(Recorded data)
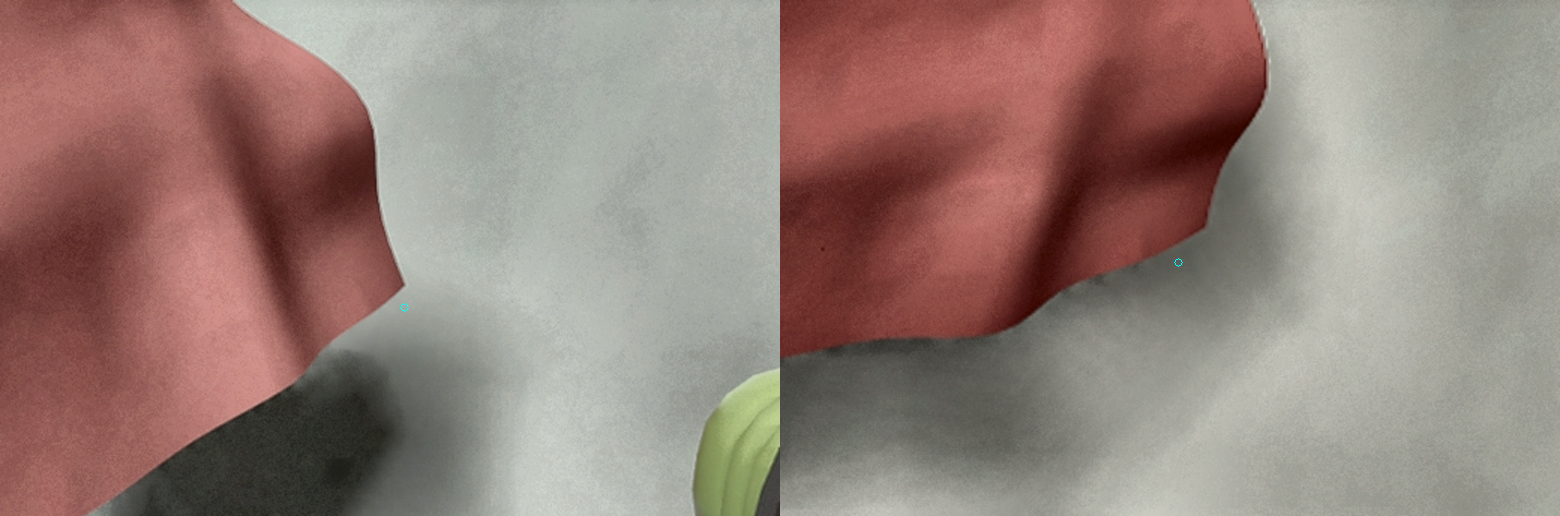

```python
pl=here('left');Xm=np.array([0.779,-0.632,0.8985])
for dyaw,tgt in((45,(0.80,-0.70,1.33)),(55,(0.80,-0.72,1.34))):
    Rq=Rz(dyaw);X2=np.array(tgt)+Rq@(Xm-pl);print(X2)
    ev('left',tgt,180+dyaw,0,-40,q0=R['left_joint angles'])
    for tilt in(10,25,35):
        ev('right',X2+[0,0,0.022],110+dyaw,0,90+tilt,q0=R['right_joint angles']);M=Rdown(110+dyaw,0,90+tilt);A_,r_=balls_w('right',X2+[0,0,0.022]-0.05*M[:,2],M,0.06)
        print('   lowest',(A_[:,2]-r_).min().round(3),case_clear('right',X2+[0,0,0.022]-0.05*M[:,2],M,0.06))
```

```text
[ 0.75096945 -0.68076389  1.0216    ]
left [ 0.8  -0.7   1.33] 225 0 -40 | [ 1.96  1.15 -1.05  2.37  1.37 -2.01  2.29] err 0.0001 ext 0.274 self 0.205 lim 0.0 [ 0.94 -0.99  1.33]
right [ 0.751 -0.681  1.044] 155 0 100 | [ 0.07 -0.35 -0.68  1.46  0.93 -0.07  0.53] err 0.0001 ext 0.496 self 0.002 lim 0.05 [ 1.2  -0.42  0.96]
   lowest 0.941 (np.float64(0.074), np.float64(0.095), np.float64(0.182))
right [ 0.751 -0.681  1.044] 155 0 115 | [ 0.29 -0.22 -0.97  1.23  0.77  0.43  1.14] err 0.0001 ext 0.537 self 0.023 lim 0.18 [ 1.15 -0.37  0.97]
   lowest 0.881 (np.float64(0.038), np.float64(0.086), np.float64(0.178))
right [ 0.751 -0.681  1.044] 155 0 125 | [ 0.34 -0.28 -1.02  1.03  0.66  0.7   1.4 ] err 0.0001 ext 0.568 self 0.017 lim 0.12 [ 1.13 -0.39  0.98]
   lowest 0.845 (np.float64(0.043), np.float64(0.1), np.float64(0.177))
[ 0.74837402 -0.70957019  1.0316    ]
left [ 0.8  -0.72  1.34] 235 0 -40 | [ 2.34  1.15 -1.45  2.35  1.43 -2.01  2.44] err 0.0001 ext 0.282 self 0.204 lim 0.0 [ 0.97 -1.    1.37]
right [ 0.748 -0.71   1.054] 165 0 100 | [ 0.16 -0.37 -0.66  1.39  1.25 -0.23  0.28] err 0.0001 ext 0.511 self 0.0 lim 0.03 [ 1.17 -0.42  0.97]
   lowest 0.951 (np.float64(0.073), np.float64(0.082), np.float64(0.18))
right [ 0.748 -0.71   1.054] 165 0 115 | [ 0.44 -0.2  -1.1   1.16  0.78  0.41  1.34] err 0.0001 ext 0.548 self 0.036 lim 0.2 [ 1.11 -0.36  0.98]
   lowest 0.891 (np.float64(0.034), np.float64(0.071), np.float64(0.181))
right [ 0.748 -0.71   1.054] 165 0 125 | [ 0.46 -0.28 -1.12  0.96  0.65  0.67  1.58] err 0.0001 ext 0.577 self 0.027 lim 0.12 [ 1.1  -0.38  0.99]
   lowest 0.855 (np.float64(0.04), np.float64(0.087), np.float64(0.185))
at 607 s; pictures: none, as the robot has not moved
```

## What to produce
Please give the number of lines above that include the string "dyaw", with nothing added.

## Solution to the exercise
4